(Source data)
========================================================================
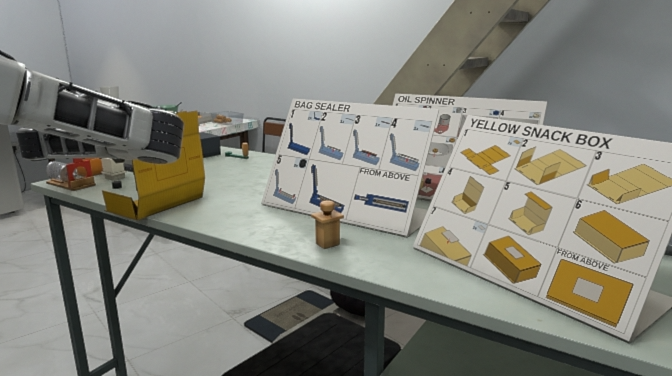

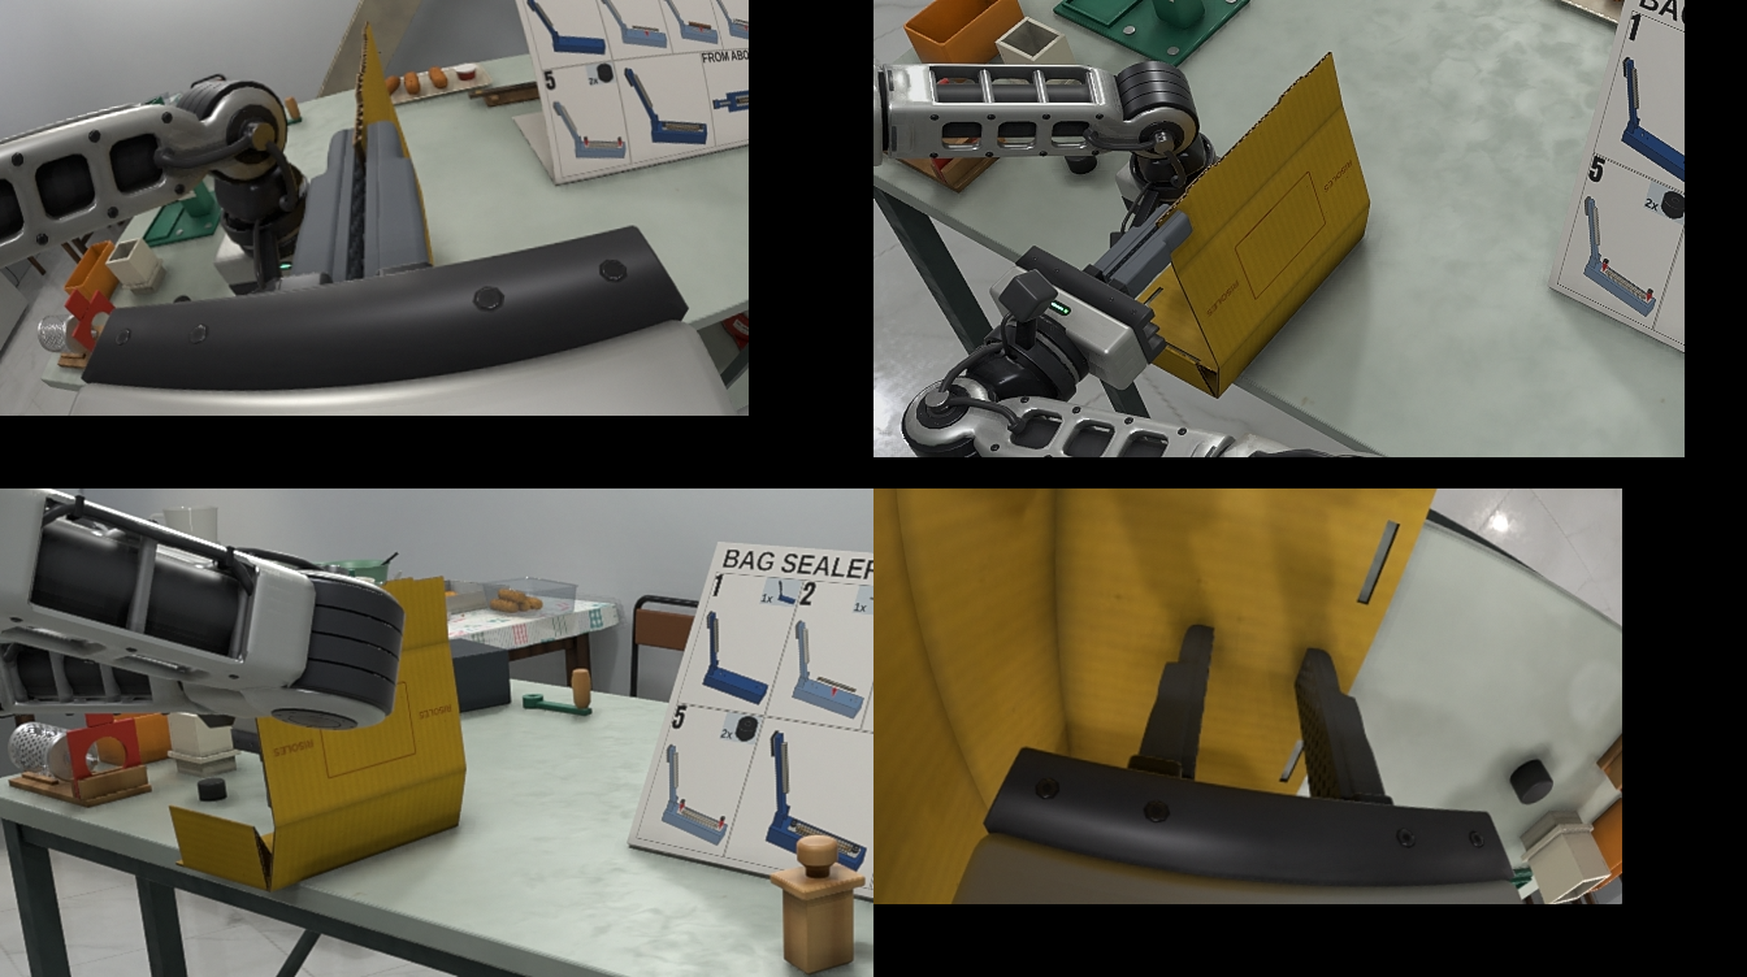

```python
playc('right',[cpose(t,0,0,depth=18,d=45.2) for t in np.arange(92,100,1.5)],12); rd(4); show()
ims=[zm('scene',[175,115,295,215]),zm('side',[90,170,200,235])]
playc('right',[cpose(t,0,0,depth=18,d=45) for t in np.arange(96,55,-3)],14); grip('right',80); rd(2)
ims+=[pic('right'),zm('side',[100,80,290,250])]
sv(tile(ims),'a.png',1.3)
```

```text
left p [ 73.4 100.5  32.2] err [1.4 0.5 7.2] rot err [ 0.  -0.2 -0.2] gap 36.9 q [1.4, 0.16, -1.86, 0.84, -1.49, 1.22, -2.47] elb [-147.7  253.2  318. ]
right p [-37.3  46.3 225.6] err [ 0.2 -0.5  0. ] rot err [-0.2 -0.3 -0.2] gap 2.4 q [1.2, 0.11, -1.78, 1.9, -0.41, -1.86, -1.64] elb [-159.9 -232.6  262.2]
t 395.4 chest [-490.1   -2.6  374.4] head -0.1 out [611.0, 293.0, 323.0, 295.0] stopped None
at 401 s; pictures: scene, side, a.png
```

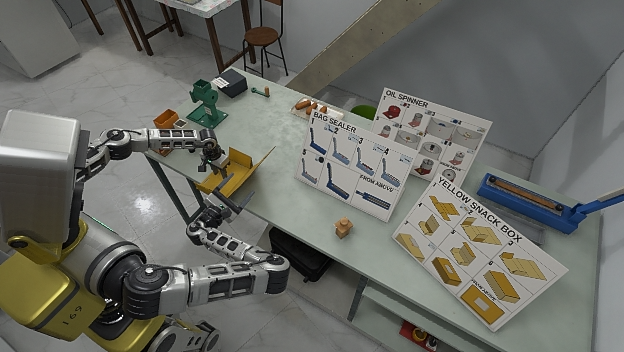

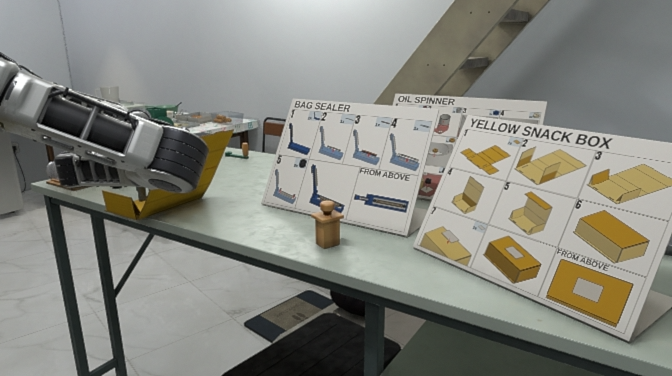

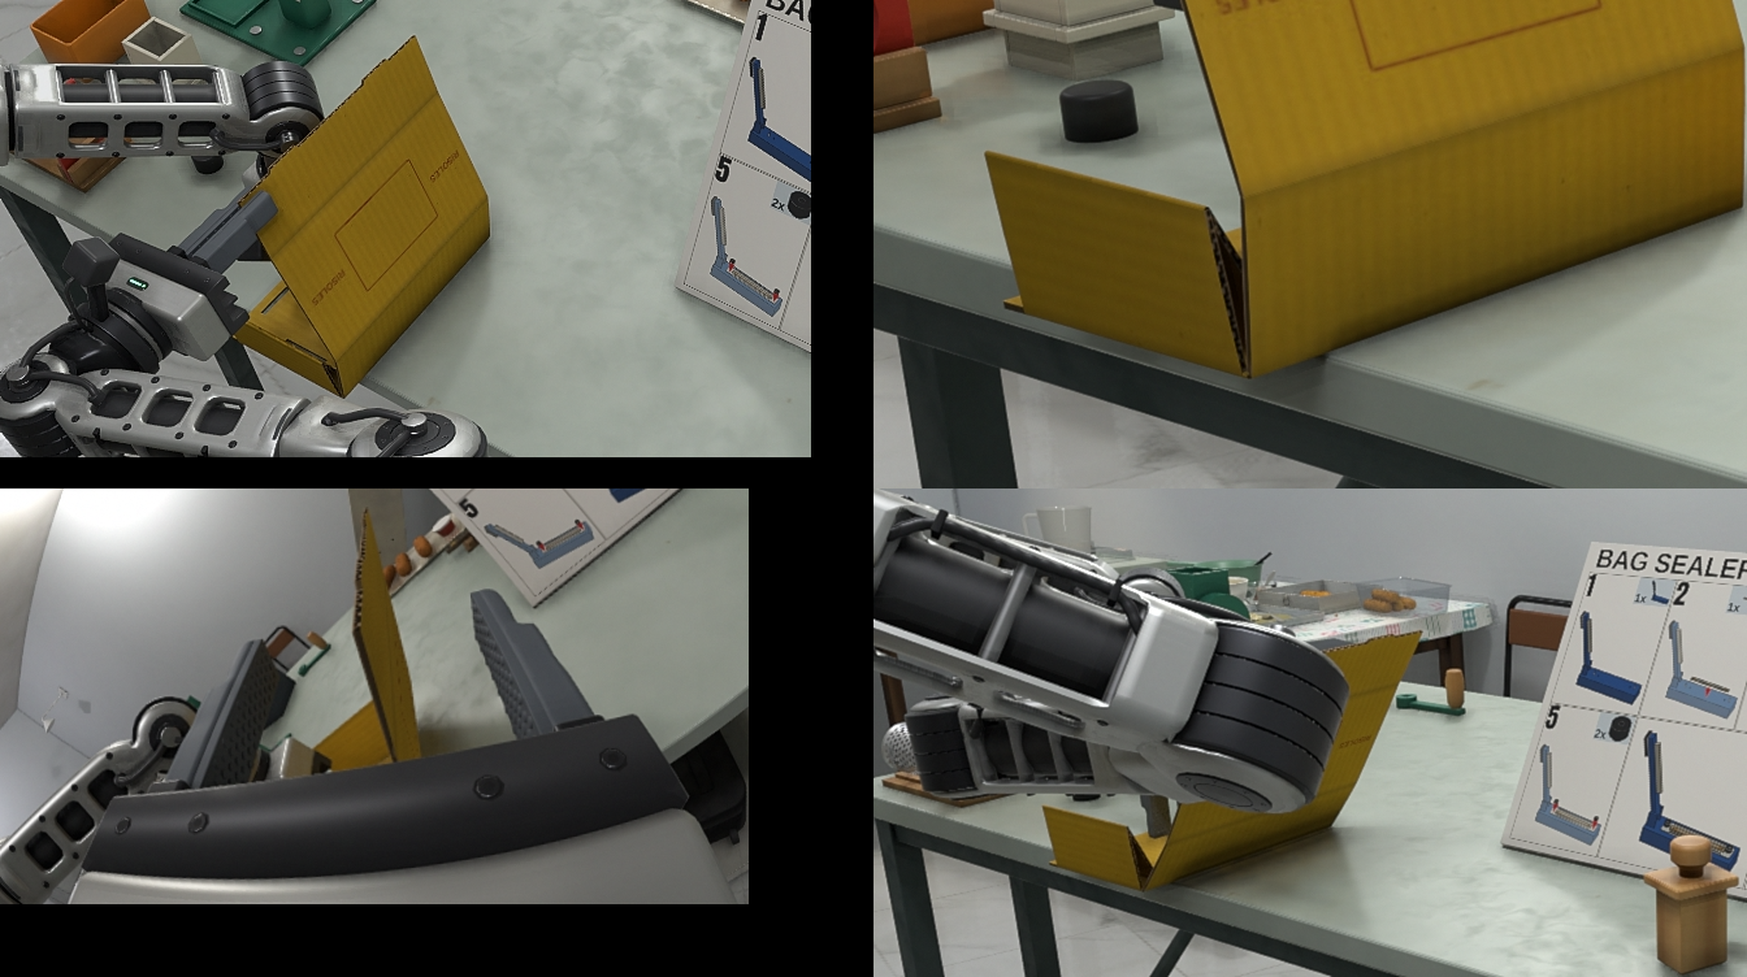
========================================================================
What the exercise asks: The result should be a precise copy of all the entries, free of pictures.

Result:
```python
playc('right',[cpose(t,0,0,depth=18,d=45.2) for t in np.arange(92,100,1.5)],12); rd(4); show()
ims=[zm('scene',[175,115,295,215]),zm('side',[90,170,200,235])]
playc('right',[cpose(t,0,0,depth=18,d=45) for t in np.arange(96,55,-3)],14); grip('right',80); rd(2)
ims+=[pic('right'),zm('side',[100,80,290,250])]
sv(tile(ims),'a.png',1.3)
```

```text
left p [ 73.4 100.5  32.2] err [1.4 0.5 7.2] rot err [ 0.  -0.2 -0.2] gap 36.9 q [1.4, 0.16, -1.86, 0.84, -1.49, 1.22, -2.47] elb [-147.7  253.2  318. ]
right p [-37.3  46.3 225.6] err [ 0.2 -0.5  0. ] rot err [-0.2 -0.3 -0.2] gap 2.4 q [1.2, 0.11, -1.78, 1.9, -0.41, -1.86, -1.64] elb [-159.9 -232.6  262.2]
t 395.4 chest [-490.1   -2.6  374.4] head -0.1 out [611.0, 293.0, 323.0, 295.0] stopped None
at 401 s; pictures: scene, side, a.png
```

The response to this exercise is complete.